Saturday, February 04, 2006
The 2006 Pelléas Long Poem Contest [North America]:
"Minimum length for entries is 200 lines and the maximum is 900. Book-length poems cannot be considered. There are no limitations on form or theme."

Friday, February 03, 2006
Poet Aharon Shabtai Bans International Poetry Festival in Jerusalem:
Thank you for the invitation to participate in the International Poetry Festival in Jerusalem, 2006, and for the details. I ask that you remove my name from the list of participants. I read nowadays of the barbarism of the Qalandiah check-point. I object to an international poets festival in a city where the Arab inhabitants are systematically and brutally oppressed [...]

International Day Against Racism & World Poetry Day [Ireland]:
The Irish Writers’ Centre would like to invite you to an evening of words and music in order to mark International Day Against Racism & World Poetry Day on 21 March 2006.
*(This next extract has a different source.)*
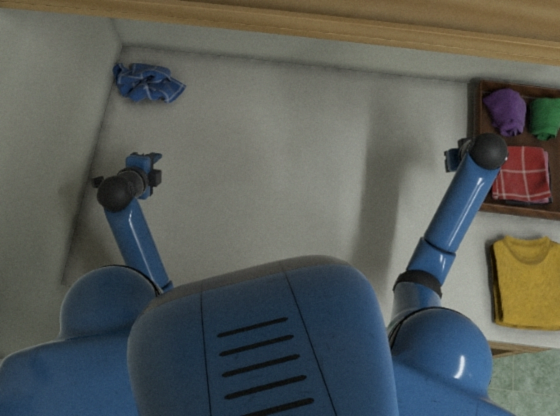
The event will include readings and performances from established authors who have written about or have been the victims of racism.

milk magazine is fresh.

Call: Review is fresh.

Thursday, February 02, 2006
Poetry International Web's newslog

Born Magazine is fresh.

Wednesday, February 01, 2006
The Makata is fresh.

I've started imprimatur, which Jeannine Hall Gailey describes as 'a wonderful new resource for people who are in the process of having a first book of poems published or would like to.' Click the link and sneak a peek.

qarrtsiluni seeks contributions to its current theme, lies and hiding.